Freesteel Blog » Random democracy rant

Random democracy rant

Friday, September 14th, 2007 at 12:58 am Written by:

I just went to a townhall debate on the motion Liverpool believes that traditional politics has failed. Against the motion was Lord Rodgers, a former secretary of state for transport and founder of the SDP, and a Labour Party local councilor who is a barrister and has stood as an MP in a seat to the north of here.

(He can’t stand for election in my constituency because it’s already held by a Labour MP in a safe seat, and she basically has tenure. There is no functioning democratic mechanism for removing her, short of dropping a bomb out of a helicopter — an action she thinks is perfectly reasonable against her political opponents, as long as they are blind and in a wheelchair.)

When it got to questions from the audience, it got a bit rowdy. The big issue was of the local council selling off a large slice of public park for a gigantic Tesco’s supermarket, keeping all the details commercially confidential, and doing everything in its power to ignore and deny local opinion.

Not being good at thinking aloud, I didn’t say anything useful. Here’s what I would have said:

We’ve been told that the “traditional” democratic procedures are perfectly all right, because we have the options to express our political opinions by (a) voting, or if that doesn’t work, by (b) joining a party and running for office, or if that doesn’t work, by (c) setting up our own party (he chuckled, slapping Lord Rodgers on the back).

Unfortunately, due to the electoral system and the location of my house, my vote doesn’t count for anything at all. I am also not a barrister with ten years of training in public speaking to make myself eligible for political office. And I also haven’t got 20 years of Parliamentary service, building up connections with enough people and able to break away and form my own party.

You, sir, have therefore recommended that I be content with these three options within the “traditional” process, which you know won’t work as certainly as you know that my applying for one of those Executive’s jobs printed in the Financial Times won’t work. That is immoral.

I am surprised I have not heard of a fourth option for these good people of Kirby who are going to lose their park to Tesco’s, which is: “If they don’t like it, they should not go shopping there when it’s built.”

The only things that have ever, ever worked to move politics forward have been strikes, riots, direct action, and civil disobedience. If the locals cared to put their minds to it, they could certainly break in and create enough mischief against all the machinery used for the destruction of their park over the course of the build to become part of the business calculation.

These extremely traditional methods get issues forced onto the agenda where concessions can be made. It has totally obvious that you cannot reason with your employer for a 40 hour week unless you are able to threaten a damaging enough strike. Otherwise he is not going to talk.
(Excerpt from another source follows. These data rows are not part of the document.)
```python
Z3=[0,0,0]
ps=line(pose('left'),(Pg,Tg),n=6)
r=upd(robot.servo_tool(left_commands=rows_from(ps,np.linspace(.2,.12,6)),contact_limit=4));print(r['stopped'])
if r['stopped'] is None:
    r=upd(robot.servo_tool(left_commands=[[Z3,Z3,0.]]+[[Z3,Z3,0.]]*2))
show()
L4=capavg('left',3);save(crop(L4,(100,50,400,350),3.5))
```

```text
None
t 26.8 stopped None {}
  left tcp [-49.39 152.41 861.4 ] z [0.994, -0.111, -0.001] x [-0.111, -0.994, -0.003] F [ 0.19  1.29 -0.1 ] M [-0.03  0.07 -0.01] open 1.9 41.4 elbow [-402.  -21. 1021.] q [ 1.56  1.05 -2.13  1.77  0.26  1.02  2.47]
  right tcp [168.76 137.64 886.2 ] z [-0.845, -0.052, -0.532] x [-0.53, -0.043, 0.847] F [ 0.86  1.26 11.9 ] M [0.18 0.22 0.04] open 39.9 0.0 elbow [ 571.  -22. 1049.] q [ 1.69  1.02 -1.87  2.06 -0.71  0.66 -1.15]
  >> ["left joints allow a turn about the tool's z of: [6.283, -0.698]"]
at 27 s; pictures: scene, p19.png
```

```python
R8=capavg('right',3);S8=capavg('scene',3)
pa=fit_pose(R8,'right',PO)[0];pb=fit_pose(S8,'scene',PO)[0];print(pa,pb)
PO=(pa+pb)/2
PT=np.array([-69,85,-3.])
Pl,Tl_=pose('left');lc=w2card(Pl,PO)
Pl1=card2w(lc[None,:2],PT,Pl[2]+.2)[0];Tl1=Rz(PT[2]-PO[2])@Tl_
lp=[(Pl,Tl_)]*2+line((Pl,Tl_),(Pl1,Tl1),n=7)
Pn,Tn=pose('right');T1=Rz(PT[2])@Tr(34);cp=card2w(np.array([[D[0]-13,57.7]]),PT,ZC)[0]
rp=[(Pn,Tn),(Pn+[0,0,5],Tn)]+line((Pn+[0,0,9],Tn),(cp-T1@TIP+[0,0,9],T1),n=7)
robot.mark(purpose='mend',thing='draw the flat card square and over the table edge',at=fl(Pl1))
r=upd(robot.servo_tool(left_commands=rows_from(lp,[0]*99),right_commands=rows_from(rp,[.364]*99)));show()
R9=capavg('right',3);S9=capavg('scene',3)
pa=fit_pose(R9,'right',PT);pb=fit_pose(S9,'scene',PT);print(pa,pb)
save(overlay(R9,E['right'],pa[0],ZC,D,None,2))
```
It would seem to me that the most important pillar of our current highly developed political process is a systematic mis-education of the public into the false belief that our current series of institutions (a) work and are self-correcting, and (b) are wholly responsible for all the gains we have made so far. They are not.

Our politicians are the last people we should trust to tell us whether the system is doing a good job. They have a conflict of interest. Yet they are always the ones the media turns to for comment.